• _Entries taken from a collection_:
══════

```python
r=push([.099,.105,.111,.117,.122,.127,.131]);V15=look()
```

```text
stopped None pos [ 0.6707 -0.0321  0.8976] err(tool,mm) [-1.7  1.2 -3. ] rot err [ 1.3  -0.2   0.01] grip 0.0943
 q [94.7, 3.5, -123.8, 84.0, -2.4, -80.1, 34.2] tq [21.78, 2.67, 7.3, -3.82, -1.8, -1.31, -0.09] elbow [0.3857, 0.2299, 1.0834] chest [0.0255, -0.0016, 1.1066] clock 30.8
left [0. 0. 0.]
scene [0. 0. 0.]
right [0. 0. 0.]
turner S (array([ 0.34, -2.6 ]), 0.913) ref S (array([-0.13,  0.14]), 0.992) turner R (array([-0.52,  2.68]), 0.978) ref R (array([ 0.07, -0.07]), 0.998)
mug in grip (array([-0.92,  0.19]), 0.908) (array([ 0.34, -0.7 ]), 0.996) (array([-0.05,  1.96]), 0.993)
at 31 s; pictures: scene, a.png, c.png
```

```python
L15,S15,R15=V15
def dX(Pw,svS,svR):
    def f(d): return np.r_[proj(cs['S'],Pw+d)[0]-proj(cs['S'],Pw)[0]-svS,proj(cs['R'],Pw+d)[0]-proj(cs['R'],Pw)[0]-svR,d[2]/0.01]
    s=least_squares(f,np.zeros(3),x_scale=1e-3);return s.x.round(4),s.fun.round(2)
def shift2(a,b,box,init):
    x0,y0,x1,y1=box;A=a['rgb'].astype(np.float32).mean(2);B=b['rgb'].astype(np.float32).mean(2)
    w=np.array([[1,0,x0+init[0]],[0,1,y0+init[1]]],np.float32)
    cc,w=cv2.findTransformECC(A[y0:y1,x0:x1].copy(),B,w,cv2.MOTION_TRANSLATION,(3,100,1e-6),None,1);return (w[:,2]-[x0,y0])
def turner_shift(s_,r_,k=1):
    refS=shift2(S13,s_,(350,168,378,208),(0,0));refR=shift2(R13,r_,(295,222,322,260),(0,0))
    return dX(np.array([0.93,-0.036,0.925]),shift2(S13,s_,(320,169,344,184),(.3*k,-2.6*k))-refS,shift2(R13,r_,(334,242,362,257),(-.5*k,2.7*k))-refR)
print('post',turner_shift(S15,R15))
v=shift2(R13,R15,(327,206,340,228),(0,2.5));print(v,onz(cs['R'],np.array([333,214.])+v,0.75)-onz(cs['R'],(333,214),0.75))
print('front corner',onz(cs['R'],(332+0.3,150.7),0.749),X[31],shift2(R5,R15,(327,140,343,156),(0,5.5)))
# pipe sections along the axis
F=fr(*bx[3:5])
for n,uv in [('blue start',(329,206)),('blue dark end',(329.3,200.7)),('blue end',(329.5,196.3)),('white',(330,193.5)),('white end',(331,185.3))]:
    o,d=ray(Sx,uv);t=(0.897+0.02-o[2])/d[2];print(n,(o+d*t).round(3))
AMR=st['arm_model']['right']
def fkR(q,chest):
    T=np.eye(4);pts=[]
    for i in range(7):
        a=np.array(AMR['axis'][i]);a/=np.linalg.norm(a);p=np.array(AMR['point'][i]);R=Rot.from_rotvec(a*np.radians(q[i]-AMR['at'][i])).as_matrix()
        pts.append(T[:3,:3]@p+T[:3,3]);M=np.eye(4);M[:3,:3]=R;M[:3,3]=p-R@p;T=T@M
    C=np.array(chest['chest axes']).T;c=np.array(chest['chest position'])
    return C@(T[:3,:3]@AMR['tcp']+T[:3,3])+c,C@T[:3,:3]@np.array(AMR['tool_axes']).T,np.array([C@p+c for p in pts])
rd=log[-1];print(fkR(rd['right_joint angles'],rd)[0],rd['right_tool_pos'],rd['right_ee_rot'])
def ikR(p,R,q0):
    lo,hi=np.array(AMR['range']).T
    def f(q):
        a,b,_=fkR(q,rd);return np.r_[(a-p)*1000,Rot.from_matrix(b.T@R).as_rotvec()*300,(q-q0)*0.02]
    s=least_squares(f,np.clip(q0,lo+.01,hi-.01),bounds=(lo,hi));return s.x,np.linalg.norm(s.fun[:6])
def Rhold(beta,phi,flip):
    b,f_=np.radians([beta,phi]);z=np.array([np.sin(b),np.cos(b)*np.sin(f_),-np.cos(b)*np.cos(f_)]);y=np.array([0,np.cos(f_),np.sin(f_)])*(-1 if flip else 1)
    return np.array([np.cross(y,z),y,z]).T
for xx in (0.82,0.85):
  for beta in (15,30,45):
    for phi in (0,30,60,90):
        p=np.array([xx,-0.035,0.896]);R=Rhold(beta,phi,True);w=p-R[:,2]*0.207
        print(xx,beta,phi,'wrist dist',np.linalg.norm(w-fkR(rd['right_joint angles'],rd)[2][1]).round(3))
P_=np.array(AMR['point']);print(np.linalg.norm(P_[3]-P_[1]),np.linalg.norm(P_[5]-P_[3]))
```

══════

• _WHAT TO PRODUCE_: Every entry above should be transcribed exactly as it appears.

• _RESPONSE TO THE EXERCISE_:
```python
r=push([.099,.105,.111,.117,.122,.127,.131]);V15=look()
```

```text
stopped None pos [ 0.6707 -0.0321  0.8976] err(tool,mm) [-1.7  1.2 -3. ] rot err [ 1.3  -0.2   0.01] grip 0.0943
 q [94.7, 3.5, -123.8, 84.0, -2.4, -80.1, 34.2] tq [21.78, 2.67, 7.3, -3.82, -1.8, -1.31, -0.09] elbow [0.3857, 0.2299, 1.0834] chest [0.0255, -0.0016, 1.1066] clock 30.8
left [0. 0. 0.]
scene [0. 0. 0.]
right [0. 0. 0.]
turner S (array([ 0.34, -2.6 ]), 0.913) ref S (array([-0.13,  0.14]), 0.992) turner R (array([-0.52,  2.68]), 0.978) ref R (array([ 0.07, -0.07]), 0.998)
mug in grip (array([-0.92,  0.19]), 0.908) (array([ 0.34, -0.7 ]), 0.996) (array([-0.05,  1.96]), 0.993)
at 31 s; pictures: scene, a.png, c.png
```

```python
L15,S15,R15=V15
def dX(Pw,svS,svR):
    def f(d): return np.r_[proj(cs['S'],Pw+d)[0]-proj(cs['S'],Pw)[0]-svS,proj(cs['R'],Pw+d)[0]-proj(cs['R'],Pw)[0]-svR,d[2]/0.01]
    s=least_squares(f,np.zeros(3),x_scale=1e-3);return s.x.round(4),s.fun.round(2)
def shift2(a,b,box,init):
    x0,y0,x1,y1=box;A=a['rgb'].astype(np.float32).mean(2);B=b['rgb'].astype(np.float32).mean(2)
    w=np.array([[1,0,x0+init[0]],[0,1,y0+init[1]]],np.float32)
    cc,w=cv2.findTransformECC(A[y0:y1,x0:x1].copy(),B,w,cv2.MOTION_TRANSLATION,(3,100,1e-6),None,1);return (w[:,2]-[x0,y0])
def turner_shift(s_,r_,k=1):
    refS=shift2(S13,s_,(350,168,378,208),(0,0));refR=shift2(R13,r_,(295,222,322,260),(0,0))
    return dX(np.array([0.93,-0.036,0.925]),shift2(S13,s_,(320,169,344,184),(.3*k,-2.6*k))-refS,shift2(R13,r_,(334,242,362,257),(-.5*k,2.7*k))-refR)
print('post',turner_shift(S15,R15))
v=shift2(R13,R15,(327,206,340,228),(0,2.5));print(v,onz(cs['R'],np.array([333,214.])+v,0.75)-onz(cs['R'],(333,214),0.75))
print('front corner',onz(cs['R'],(332+0.3,150.7),0.749),X[31],shift2(R5,R15,(327,140,343,156),(0,5.5)))
# pipe sections along the axis
F=fr(*bx[3:5])
for n,uv in [('blue start',(329,206)),('blue dark end',(329.3,200.7)),('blue end',(329.5,196.3)),('white',(330,193.5)),('white end',(331,185.3))]:
    o,d=ray(Sx,uv);t=(0.897+0.02-o[2])/d[2];print(n,(o+d*t).round(3))
AMR=st['arm_model']['right']
def fkR(q,chest):
    T=np.eye(4);pts=[]
    for i in range(7):
        a=np.array(AMR['axis'][i]);a/=np.linalg.norm(a);p=np.array(AMR['point'][i]);R=Rot.from_rotvec(a*np.radians(q[i]-AMR['at'][i])).as_matrix()
        pts.append(T[:3,:3]@p+T[:3,3]);M=np.eye(4);M[:3,:3]=R;M[:3,3]=p-R@p;T=T@M
    C=np.array(chest['chest axes']).T;c=np.array(chest['chest position'])
    return C@(T[:3,:3]@AMR['tcp']+T[:3,3])+c,C@T[:3,:3]@np.array(AMR['tool_axes']).T,np.array([C@p+c for p in pts])
rd=log[-1];print(fkR(rd['right_joint angles'],rd)[0],rd['right_tool_pos'],rd['right_ee_rot'])
def ikR(p,R,q0):
    lo,hi=np.array(AMR['range']).T
    def f(q):
        a,b,_=fkR(q,rd);return np.r_[(a-p)*1000,Rot.from_matrix(b.T@R).as_rotvec()*300,(q-q0)*0.02]
    s=least_squares(f,np.clip(q0,lo+.01,hi-.01),bounds=(lo,hi));return s.x,np.linalg.norm(s.fun[:6])
def Rhold(beta,phi,flip):
    b,f_=np.radians([beta,phi]);z=np.array([np.sin(b),np.cos(b)*np.sin(f_),-np.cos(b)*np.cos(f_)]);y=np.array([0,np.cos(f_),np.sin(f_)])*(-1 if flip else 1)
    return np.array([np.cross(y,z),y,z]).T
for xx in (0.82,0.85):
  for beta in (15,30,45):
    for phi in (0,30,60,90):
        p=np.array([xx,-0.035,0.896]);R=Rhold(beta,phi,True);w=p-R[:,2]*0.207
        print(xx,beta,phi,'wrist dist',np.linalg.norm(w-fkR(rd['right_joint angles'],rd)[2][1]).round(3))
P_=np.array(AMR['point']);print(np.linalg.norm(P_[3]-P_[1]),np.linalg.norm(P_[5]-P_[3]))
```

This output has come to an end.